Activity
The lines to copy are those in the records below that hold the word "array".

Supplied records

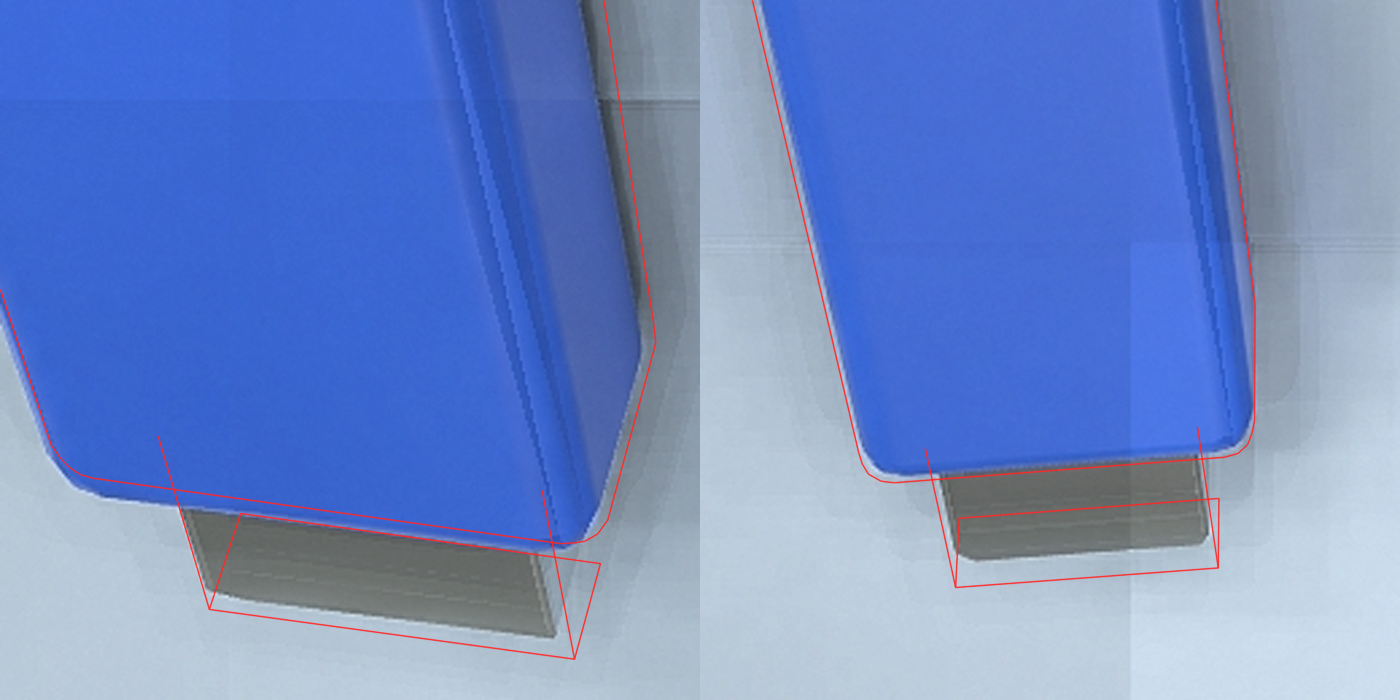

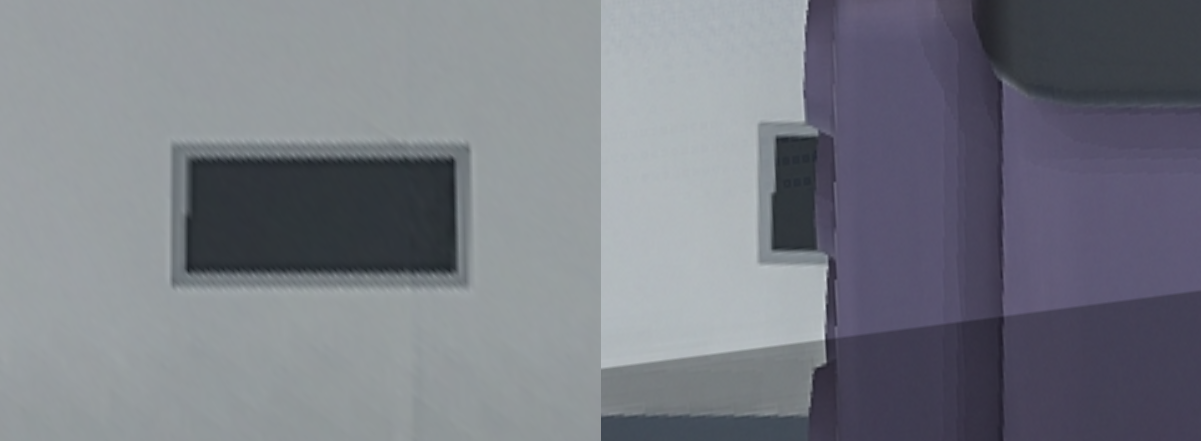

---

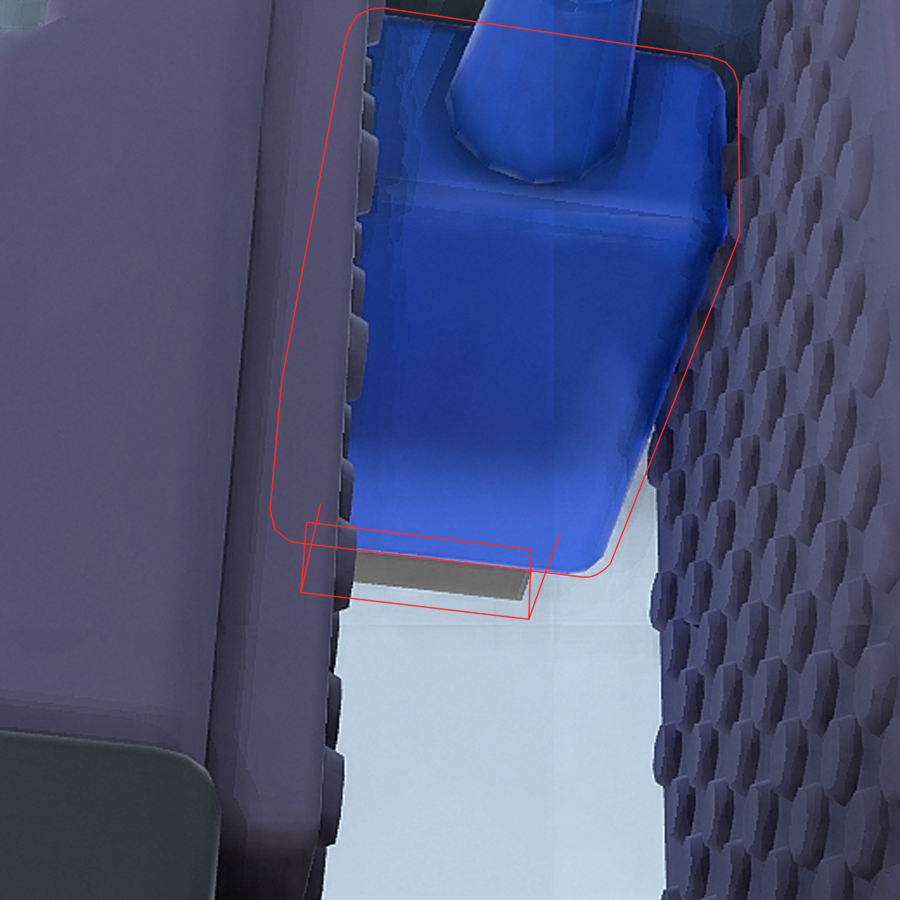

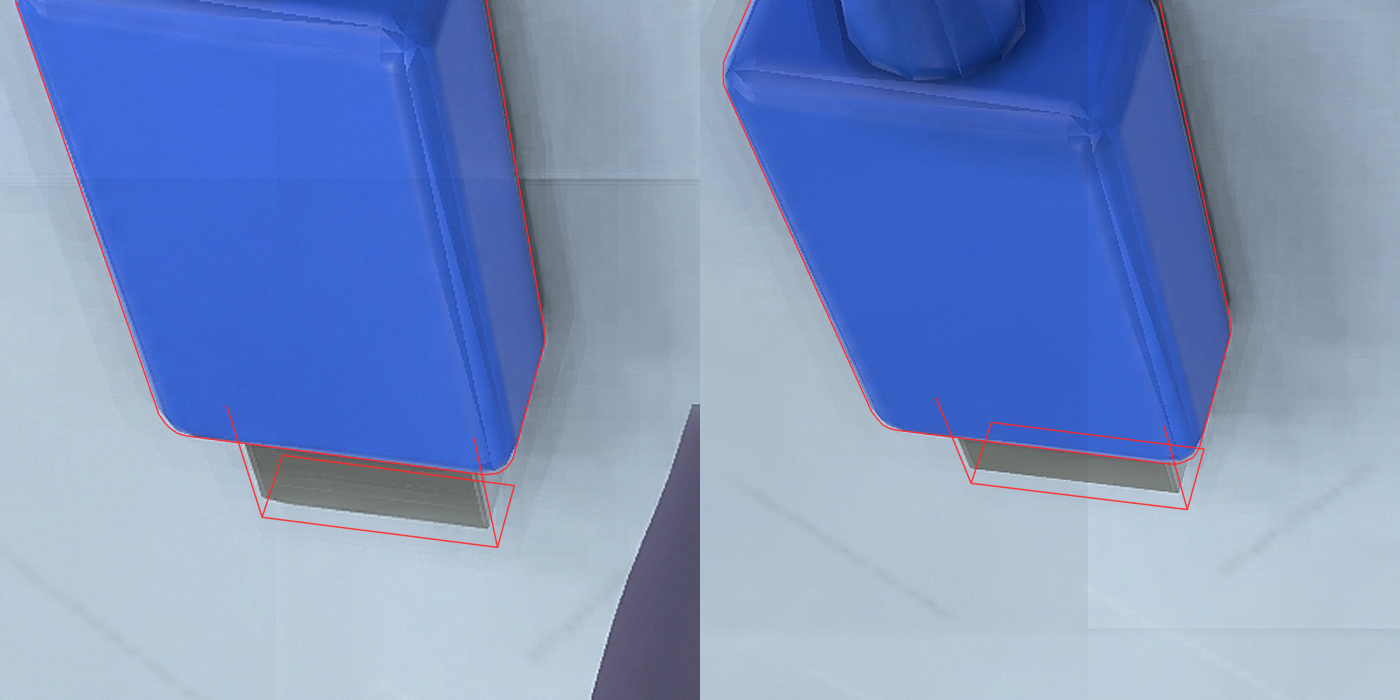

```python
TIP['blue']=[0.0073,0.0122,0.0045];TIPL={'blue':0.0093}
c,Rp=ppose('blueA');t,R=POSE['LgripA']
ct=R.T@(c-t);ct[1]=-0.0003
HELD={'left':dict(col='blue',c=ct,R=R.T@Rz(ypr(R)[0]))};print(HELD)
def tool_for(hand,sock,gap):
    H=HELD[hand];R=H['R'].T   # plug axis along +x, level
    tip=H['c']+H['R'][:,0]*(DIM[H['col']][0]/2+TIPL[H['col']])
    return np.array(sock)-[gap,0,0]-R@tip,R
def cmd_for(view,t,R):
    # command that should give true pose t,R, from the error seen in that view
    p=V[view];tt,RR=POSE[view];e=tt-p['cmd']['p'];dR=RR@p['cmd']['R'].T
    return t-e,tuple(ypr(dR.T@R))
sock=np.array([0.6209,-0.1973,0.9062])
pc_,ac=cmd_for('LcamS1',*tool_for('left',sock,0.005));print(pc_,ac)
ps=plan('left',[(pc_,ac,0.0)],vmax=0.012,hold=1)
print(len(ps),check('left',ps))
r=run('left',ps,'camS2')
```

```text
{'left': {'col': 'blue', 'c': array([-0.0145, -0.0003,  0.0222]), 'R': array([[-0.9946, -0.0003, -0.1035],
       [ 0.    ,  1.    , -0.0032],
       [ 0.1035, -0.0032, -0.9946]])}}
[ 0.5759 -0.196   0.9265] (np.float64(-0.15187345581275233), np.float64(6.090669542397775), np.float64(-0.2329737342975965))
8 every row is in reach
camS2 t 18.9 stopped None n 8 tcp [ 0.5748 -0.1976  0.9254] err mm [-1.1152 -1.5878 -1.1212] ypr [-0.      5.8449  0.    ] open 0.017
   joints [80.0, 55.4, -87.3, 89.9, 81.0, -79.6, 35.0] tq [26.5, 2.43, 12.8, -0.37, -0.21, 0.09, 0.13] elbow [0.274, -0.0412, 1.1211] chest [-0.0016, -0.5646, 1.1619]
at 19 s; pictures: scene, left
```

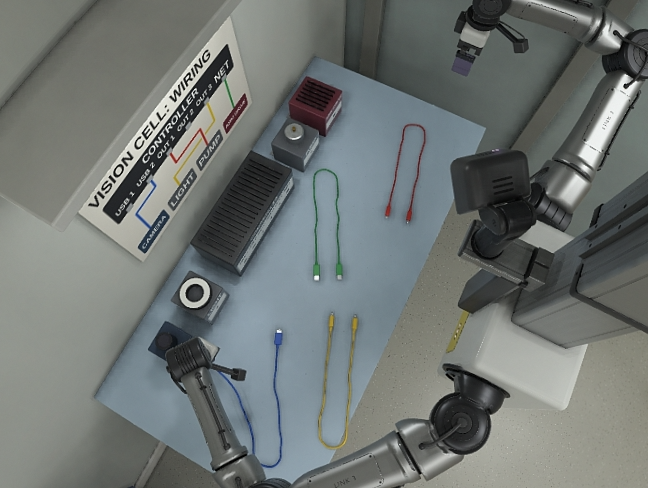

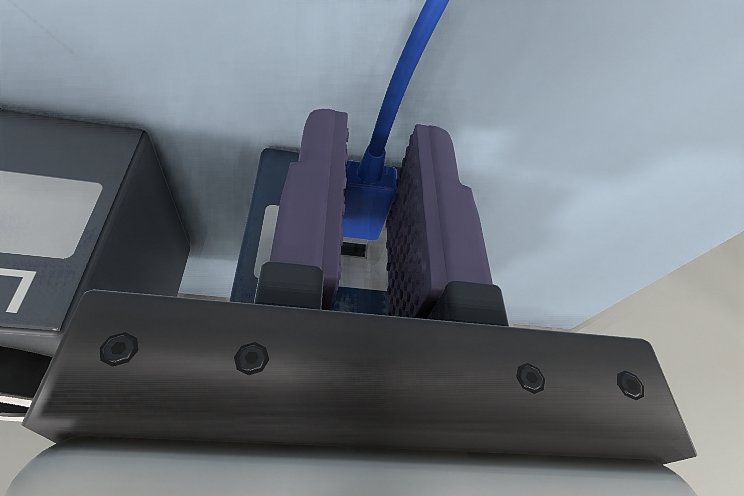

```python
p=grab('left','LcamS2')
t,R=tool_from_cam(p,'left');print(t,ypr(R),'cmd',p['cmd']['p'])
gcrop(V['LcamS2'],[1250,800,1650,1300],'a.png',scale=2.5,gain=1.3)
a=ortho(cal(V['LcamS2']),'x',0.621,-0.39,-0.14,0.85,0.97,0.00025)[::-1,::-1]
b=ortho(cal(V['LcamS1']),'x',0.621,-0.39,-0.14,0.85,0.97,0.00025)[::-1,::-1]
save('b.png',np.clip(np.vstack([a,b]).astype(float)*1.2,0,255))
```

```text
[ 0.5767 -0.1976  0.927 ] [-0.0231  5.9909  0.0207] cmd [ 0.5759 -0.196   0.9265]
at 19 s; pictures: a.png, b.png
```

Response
    return np.array(sock)-[gap,0,0]-R@tip,R
sock=np.array([0.6209,-0.1973,0.9062])
{'left': {'col': 'blue', 'c': array([-0.0145, -0.0003,  0.0222]), 'R': array([[-0.9946, -0.0003, -0.1035],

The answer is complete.